Most PSUs do that, but the amount can be increased, but in such a way so that it comes not from reserves but from a particular year's income. The income needs to be increased via higher productivity levels and lower staffing levels. A part of this process has already been into effect, and it needs to be strengthened.

At the same time, the proposal to scrap PSU projects that have incurred time overruns -- when less than 5 per cent of the project cost has been incurred -- should be stringently applied.

Another great way to reduce the drain on the central exchequer and to increase the resources available for utilisation in capital creating mechanisms is to make a detailed study of the subsidies and hidden subsidies being offered by the central government. Wherever the subsidies (i) have ceased to make sense in the current context; or (ii) are not reaching and/or benefiting the sections of society for which they were meant; or (iii) are simply promoting a lethargy and indifference to growth, they should be reduced or scrapped.

Clean up the Petroleum Sector: One of the most senseless subsidies in India is the one on petroleum products. In order to provide kerosene and liquefied petroleum gas at subsidised rates, petrol and diesel -- which are the fuels for the engine of growth -- are charged at some of the highest rates in the world.

It is interesting to see how this subsidy promotes sloth. To start with, kerosene is the poor man's cooking fuel, while LPG is the cooking fuel of the middle classes. Because the sector has been controlled for such a long time, both fuels are available only in controlled quantities, and never meet the demand.

At the same time, because of the control, the Oil and Natural Gas Corporation has never taken its job of prospecting for and producing crude seriously, leading to perennial shortages of both crude and the derivatives. This has led to a higher import bill, which in turn ensures that the prices of the non-subsidised items remains unnaturally high, but still does not make for a steady supply of either LPG or kerosene.
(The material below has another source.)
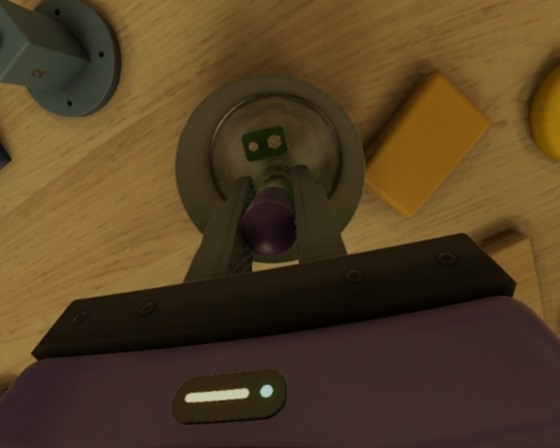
So whom is the subsidy benefiting? ONGC, and its slothful ways? Industry, which has to shell out more for transport costs on its goods? The common man, who has to pay more for the goods he buys in order to pay less for his kerosene (he ends up paying more on the black market anyway, because the supply is so erratic)? Where is the sense?
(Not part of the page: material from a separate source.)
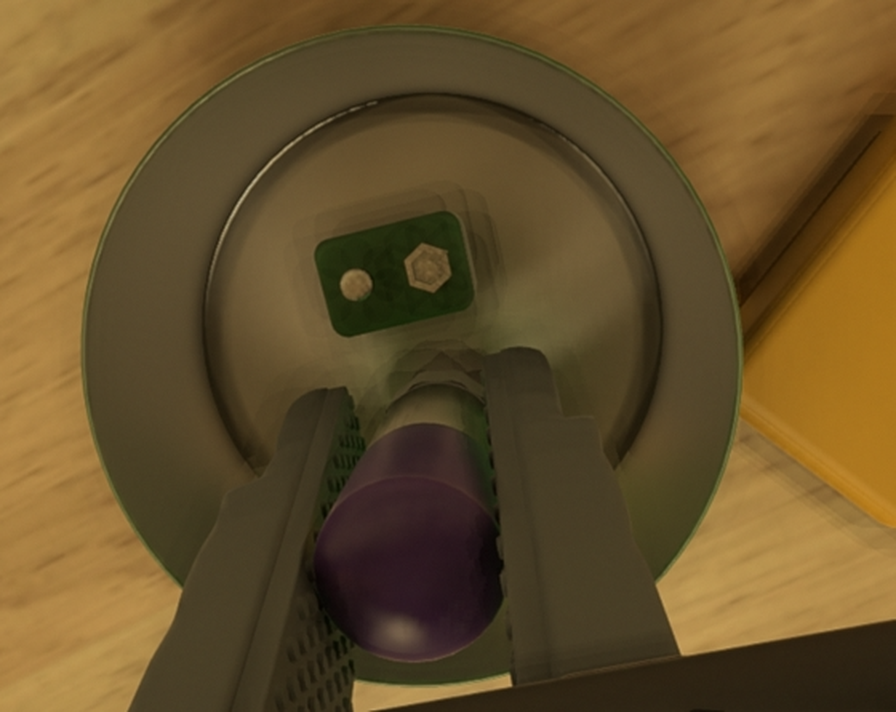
Chidambaram needs to make at least a dent in this sector, so that future industrial growth is not hampered, while keeping in mind the legitimate needs of the poorest sections of society.

Hike Agricultural Output: An agro-driven economy like India cannot afford a drop in agricultural output. And yet, in spite of nine consecutive good monsoons, agro output has fallen in 1995-96. Hence the current rush to import two million tonnes of wheat.
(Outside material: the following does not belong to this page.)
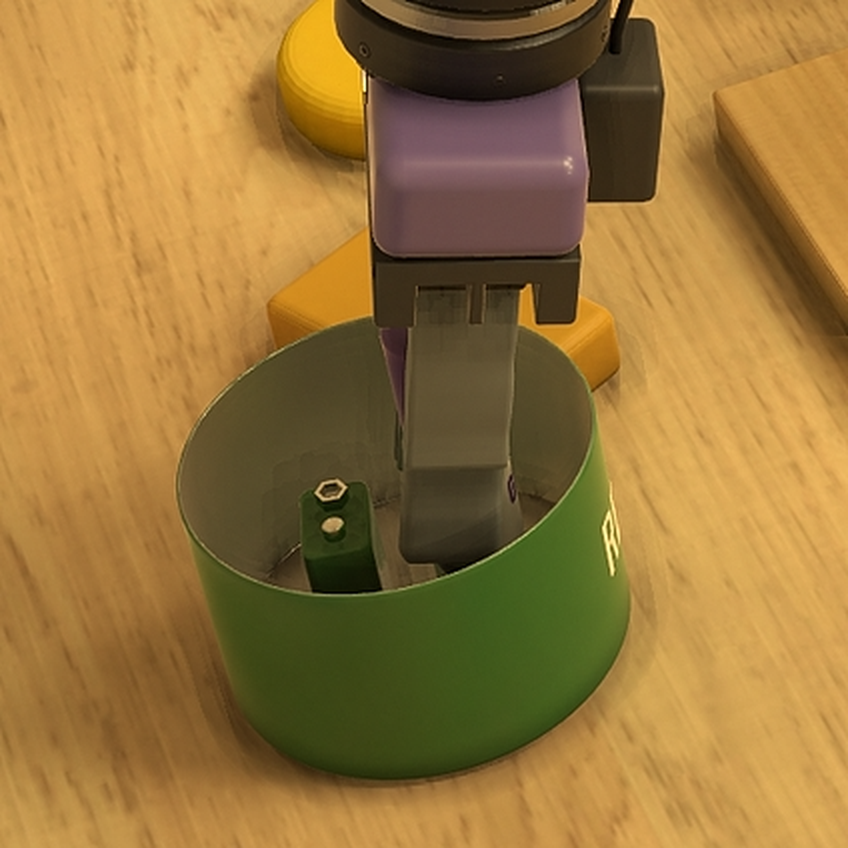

What is the reason for the drop in agricultural production? Why aren't the farmers producing more in spite of the subsidised rates they receive for their crop? Are the subsidies not going to the right places? Or are they, once again, promoting sloth?

It is also interesting to see how one arm of a government with 13 arms can be so out of synch with the other 12 arms. Agriculture Minister Chaturanan Mishra thinks there are no takers for PSU equity, and so wants the government to direct the state-owned financial institutions to sell of the considerable private sector equity they own. Why? So that the money realised would stop the government from reducing the subsidies on farm produce and inputs.

Not only is Mishra totally out of sync with the rest of his government's policies in this regard, he is also out of sync with the ground realities of the capital market and the taxation laws. But that is besides the point. This only serves to indicate the pressures and pulls Chidambaram has to work under.